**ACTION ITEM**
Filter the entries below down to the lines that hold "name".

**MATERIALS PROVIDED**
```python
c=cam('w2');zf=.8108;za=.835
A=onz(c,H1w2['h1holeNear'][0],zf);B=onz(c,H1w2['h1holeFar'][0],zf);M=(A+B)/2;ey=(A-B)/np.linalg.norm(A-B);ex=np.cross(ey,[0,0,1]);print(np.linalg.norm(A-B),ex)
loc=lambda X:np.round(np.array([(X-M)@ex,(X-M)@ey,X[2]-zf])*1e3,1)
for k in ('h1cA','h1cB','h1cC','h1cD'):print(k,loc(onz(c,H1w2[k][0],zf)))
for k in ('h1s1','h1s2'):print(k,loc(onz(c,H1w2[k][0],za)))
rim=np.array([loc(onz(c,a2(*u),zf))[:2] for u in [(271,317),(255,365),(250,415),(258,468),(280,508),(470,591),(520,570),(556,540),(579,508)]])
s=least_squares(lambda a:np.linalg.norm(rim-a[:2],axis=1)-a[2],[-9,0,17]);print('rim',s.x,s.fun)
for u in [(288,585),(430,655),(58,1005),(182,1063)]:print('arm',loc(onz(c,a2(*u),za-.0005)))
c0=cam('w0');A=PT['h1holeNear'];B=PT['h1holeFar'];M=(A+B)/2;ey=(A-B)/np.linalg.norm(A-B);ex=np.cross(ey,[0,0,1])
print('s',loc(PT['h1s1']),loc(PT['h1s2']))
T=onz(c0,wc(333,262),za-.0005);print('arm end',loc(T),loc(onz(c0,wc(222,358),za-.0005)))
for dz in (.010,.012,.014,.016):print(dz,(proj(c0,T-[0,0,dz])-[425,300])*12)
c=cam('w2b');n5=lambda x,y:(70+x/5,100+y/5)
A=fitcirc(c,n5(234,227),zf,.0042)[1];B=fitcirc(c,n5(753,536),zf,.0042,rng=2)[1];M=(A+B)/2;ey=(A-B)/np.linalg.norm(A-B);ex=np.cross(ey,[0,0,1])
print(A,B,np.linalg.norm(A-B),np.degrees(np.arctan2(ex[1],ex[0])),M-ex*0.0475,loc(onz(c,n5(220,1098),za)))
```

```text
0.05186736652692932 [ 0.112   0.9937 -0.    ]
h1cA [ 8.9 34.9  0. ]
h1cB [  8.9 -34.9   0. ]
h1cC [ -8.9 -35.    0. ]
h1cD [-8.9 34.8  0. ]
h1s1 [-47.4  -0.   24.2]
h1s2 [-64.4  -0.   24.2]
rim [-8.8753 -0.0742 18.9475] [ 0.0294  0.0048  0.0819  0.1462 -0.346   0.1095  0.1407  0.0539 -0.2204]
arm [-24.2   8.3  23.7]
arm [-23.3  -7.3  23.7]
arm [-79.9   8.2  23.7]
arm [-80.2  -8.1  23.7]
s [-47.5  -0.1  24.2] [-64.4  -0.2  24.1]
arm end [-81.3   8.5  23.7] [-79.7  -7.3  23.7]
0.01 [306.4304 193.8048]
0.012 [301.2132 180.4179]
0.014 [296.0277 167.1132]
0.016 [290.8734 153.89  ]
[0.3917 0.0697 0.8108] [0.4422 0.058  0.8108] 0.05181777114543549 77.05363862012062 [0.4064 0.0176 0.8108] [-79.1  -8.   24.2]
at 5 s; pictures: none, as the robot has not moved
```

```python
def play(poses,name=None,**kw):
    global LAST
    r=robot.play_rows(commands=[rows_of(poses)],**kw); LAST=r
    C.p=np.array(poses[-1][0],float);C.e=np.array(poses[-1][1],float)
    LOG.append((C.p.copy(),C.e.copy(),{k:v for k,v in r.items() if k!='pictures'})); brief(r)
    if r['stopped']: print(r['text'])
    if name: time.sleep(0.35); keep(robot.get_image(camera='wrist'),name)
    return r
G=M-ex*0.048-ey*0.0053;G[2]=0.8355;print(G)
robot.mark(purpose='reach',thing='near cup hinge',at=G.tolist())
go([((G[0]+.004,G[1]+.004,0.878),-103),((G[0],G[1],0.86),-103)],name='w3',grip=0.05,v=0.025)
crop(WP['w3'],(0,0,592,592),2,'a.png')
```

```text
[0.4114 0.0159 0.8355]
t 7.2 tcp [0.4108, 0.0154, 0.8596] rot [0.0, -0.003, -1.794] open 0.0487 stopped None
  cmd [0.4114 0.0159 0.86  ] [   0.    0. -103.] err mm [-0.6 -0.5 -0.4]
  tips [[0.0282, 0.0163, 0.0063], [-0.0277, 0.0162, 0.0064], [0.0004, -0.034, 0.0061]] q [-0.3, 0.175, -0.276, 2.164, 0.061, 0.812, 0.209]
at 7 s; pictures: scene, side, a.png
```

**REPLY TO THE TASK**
def play(poses,name=None,**kw):
    if name: time.sleep(0.35); keep(robot.get_image(camera='wrist'),name)
go([((G[0]+.004,G[1]+.004,0.878),-103),((G[0],G[1],0.86),-103)],name='w3',grip=0.05,v=0.025)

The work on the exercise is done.